The suspects, arrested Thursday, are scheduled to appear in juvenile court Tuesday on charges of misdemeanor sexual battery, felony distribution of child pornography and felony forcible sexual penetration in an incident that raises questions of exactly what cyber-bullying means.

Audrie had been drinking during a Labor Day weekend party at a friend’s house in the pricey Silicon Valley suburb of Saratoga. She either fell asleep or passed out. And she woke up to something her family’s lawyer described as “unimaginable.”

“There were some markings on her body, in some sort of permanent marker, indicating that someone had violated her when she was sleeping,” attorney Robert Allard said Monday.
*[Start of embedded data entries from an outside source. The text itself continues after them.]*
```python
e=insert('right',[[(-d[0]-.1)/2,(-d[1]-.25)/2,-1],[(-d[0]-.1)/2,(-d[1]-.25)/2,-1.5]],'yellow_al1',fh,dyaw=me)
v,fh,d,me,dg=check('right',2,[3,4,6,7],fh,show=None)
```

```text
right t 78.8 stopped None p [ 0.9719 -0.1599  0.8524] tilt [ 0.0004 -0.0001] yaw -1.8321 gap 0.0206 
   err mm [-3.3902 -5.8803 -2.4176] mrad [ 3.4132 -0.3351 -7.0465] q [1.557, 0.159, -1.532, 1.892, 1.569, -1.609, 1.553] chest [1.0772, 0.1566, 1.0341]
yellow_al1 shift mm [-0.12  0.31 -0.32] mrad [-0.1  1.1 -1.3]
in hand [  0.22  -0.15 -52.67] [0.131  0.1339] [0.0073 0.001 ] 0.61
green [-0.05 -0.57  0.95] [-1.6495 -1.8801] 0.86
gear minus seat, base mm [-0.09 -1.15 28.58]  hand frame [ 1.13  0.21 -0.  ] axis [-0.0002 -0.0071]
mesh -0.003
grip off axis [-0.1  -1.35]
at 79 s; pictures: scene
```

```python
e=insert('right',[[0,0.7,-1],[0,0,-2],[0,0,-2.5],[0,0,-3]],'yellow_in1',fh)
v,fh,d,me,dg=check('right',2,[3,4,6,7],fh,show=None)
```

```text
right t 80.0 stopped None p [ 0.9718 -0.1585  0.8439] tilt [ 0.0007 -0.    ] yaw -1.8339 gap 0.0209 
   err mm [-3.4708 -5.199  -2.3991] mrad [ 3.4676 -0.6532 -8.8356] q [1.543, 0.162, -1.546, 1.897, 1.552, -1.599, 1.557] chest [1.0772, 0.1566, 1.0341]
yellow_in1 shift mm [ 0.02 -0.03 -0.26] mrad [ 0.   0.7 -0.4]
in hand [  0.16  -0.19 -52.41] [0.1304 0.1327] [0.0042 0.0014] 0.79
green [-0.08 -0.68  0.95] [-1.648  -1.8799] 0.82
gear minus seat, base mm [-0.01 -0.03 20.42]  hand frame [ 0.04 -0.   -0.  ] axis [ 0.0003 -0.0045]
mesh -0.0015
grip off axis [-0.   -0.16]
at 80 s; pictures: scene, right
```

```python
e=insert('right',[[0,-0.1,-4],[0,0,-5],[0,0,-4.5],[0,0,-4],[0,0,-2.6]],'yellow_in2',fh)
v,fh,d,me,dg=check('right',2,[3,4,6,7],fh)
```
On Audrie’s leg was a message, Allard said, that included a boy’s name and the words “was here.”

“They drew on her, in addition to doing what they did.”

And they -- three 16-year-olds who had been Audrie’s friends since middle school -- are suspected by authorities of taking at least one cellphone photo of the sophomore while she was unconscious and later showing it to 10 or more classmates.

The case made international headlines last week after Allard said that images had spread among students at Saratoga High “like wildfire” and that at least one photo had been posted on the Internet. Parallels were made to high-profile cases in Nova Scotia and Steubenville, Ohio.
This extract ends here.